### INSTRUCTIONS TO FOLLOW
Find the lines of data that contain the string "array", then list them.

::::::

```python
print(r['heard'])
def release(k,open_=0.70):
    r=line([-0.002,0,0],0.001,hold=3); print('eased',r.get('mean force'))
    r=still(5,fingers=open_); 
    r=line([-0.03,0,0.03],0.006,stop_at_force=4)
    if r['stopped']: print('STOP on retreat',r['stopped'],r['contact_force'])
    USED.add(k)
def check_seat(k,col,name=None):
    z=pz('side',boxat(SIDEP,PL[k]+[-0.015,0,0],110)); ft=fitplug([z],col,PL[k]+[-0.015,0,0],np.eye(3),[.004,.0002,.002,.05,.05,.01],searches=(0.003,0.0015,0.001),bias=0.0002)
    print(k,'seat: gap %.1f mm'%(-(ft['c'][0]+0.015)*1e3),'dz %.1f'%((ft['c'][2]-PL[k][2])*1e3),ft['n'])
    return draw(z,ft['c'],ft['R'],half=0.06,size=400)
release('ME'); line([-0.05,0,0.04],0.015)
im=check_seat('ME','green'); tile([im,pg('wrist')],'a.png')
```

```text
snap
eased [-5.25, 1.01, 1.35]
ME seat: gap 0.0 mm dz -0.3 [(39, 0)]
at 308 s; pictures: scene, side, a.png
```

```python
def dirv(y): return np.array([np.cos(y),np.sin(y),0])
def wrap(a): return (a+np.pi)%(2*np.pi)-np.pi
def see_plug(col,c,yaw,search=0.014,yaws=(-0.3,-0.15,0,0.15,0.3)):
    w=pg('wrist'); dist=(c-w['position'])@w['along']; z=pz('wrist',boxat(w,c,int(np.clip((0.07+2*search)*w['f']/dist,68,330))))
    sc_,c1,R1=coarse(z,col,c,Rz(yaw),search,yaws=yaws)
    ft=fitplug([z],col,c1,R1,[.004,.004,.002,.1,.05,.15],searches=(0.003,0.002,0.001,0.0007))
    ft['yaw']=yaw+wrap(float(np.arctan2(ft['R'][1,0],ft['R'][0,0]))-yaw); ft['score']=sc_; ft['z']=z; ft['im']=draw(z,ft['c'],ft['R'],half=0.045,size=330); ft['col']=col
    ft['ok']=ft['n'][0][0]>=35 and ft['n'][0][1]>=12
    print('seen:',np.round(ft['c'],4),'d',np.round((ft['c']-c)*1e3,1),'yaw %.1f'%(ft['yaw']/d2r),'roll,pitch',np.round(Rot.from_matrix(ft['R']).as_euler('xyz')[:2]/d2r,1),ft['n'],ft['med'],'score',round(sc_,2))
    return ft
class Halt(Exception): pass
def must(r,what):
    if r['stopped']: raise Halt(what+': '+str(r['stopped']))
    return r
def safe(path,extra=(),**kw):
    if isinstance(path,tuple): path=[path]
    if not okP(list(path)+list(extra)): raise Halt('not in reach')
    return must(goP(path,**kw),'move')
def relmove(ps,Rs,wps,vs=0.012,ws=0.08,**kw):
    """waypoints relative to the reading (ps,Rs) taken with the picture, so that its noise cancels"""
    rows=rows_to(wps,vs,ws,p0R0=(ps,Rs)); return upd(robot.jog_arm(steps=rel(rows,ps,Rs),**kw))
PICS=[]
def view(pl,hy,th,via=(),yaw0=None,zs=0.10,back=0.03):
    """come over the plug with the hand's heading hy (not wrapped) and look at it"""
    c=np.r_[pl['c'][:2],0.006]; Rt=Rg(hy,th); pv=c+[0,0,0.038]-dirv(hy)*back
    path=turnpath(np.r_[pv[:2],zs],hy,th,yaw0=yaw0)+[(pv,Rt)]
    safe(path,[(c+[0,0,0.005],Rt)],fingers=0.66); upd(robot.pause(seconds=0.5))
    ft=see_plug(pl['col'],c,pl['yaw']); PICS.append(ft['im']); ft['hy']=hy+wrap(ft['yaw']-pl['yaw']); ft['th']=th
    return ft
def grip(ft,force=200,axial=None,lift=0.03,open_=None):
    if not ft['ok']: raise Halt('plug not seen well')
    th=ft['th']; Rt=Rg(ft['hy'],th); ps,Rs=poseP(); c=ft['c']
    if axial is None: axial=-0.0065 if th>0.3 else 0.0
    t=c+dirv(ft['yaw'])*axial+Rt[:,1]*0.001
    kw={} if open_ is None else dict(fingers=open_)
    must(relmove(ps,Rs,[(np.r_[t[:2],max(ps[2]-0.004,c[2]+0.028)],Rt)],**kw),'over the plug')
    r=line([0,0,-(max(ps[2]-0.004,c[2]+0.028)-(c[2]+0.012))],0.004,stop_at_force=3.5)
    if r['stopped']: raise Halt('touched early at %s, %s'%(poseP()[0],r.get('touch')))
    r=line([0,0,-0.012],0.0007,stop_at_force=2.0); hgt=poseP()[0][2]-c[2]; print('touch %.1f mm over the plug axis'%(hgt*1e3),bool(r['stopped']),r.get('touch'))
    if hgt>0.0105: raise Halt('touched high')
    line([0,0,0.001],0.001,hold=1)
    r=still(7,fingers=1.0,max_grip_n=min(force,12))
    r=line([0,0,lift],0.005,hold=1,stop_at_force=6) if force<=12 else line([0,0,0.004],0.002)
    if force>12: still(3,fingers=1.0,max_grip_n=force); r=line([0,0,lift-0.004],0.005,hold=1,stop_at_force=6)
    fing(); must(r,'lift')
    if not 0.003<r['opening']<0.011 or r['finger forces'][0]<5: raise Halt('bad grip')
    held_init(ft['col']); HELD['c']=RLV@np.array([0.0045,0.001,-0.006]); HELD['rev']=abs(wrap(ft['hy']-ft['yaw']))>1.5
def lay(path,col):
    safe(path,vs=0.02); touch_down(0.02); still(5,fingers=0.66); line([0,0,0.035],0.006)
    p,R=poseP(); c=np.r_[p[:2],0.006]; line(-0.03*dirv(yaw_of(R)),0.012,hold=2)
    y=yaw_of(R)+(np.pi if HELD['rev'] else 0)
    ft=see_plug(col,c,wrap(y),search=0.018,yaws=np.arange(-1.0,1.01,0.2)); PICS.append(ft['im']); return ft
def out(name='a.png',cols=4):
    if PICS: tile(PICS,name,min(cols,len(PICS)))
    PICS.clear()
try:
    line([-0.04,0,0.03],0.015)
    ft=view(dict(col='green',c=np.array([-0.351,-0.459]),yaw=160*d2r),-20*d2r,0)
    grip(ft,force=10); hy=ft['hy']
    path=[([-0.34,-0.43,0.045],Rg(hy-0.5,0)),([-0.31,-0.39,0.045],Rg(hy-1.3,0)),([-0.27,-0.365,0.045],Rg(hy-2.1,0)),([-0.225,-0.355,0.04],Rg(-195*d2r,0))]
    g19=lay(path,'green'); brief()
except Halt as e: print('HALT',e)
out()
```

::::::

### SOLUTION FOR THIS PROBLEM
def dirv(y): return np.array([np.cos(y),np.sin(y),0])
    held_init(ft['col']); HELD['c']=RLV@np.array([0.0045,0.001,-0.006]); HELD['rev']=abs(wrap(ft['hy']-ft['yaw']))>1.5
    ft=view(dict(col='green',c=np.array([-0.351,-0.459]),yaw=160*d2r),-20*d2r,0)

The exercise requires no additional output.